Abstract

The purpose of this study was to analyze the means of class action lawsuits that can be used as an alternative to recovering state losses and community losses as direct victims of Village Fund Direct Cash Assistance budget corruption. This type of research is normative legal research, namely looking at law from the point of view of norms which of course is prescriptive, using an analytical descriptive approach, namely describing the position of law as it is now. The legal materials used are primary legal materials, secondary legal materials, and tertiary legal materials obtained through library research, so that deeper analysis and understanding can be carried out so that there is a strengthening of the legal basis to produce good legal analysis. The collected legal materials were then analyzed using qualitative analysis techniques.
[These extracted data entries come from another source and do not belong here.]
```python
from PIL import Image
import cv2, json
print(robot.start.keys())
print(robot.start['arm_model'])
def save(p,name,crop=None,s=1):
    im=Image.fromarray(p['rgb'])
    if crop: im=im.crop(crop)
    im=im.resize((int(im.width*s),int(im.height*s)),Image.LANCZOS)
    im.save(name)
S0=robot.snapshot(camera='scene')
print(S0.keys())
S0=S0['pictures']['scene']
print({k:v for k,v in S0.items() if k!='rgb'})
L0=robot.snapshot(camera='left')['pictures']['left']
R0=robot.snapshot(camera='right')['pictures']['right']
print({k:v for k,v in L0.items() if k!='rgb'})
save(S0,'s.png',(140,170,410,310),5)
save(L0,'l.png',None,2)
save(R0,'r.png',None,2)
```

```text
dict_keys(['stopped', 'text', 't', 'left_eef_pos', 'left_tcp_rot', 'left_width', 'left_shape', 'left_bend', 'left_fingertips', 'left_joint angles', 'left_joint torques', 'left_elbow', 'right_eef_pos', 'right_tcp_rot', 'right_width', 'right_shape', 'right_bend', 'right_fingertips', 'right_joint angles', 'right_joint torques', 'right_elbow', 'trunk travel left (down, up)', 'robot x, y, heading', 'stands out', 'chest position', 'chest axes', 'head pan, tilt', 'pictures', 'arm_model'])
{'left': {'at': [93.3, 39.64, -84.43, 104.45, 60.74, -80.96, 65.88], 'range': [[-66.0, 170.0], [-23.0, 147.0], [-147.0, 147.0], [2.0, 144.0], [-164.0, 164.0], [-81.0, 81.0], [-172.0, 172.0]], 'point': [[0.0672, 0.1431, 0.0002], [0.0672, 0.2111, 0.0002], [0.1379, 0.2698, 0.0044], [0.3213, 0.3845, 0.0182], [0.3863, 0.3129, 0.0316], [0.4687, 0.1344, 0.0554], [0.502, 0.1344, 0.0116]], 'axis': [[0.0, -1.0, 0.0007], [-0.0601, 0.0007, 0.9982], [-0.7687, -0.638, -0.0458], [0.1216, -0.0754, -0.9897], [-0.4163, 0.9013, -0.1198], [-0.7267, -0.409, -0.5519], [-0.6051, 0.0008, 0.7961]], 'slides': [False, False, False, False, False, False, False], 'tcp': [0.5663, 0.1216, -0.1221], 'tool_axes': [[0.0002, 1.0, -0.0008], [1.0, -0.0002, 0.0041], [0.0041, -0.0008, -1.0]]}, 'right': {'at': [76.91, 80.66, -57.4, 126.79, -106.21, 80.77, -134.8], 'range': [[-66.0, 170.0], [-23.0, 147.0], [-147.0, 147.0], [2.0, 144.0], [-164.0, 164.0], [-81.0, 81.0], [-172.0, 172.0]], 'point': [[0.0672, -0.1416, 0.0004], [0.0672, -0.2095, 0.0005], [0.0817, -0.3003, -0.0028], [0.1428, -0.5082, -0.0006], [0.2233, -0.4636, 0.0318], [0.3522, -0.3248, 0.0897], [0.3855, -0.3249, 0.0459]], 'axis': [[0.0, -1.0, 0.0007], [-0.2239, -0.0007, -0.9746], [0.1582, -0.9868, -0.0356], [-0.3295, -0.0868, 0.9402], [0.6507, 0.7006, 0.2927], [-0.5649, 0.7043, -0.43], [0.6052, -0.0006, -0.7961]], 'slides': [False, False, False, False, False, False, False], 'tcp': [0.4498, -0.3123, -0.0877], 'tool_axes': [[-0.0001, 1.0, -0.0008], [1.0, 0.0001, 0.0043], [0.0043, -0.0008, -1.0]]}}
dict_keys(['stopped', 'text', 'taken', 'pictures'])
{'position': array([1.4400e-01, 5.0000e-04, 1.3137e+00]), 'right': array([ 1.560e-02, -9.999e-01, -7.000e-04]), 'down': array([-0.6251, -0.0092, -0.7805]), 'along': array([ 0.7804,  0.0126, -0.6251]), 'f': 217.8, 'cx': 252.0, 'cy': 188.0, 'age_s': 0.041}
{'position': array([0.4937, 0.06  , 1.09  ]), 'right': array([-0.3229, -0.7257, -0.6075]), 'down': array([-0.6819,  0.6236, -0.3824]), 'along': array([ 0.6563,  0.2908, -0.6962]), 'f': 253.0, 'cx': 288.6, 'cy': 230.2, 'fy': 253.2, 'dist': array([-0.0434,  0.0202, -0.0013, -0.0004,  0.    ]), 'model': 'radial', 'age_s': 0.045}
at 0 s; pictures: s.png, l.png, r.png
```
The results of the study show that the use of class action lawsuits can be used as an alternative to recover state losses and community losses due to acts of corruption in the Village Direct Cash Assistance budget. Class action facilities are far more effective and efficient in efforts to eradicate corruption which do not burden the state budget, compared to enforcing criminal law through the criminal justice system (police, prosecutors, courts, and correctional institutions). In addition, the implementation of the execution of the return of compensation through class action facilities is more accommodative and equivalent because the legal interests of the injured stakeholder, in this case, the State and the people of the Direct Cash Assistance (Bantuan Langsung Tunai/BLT) Fund Beneficiary Group, can both be restored.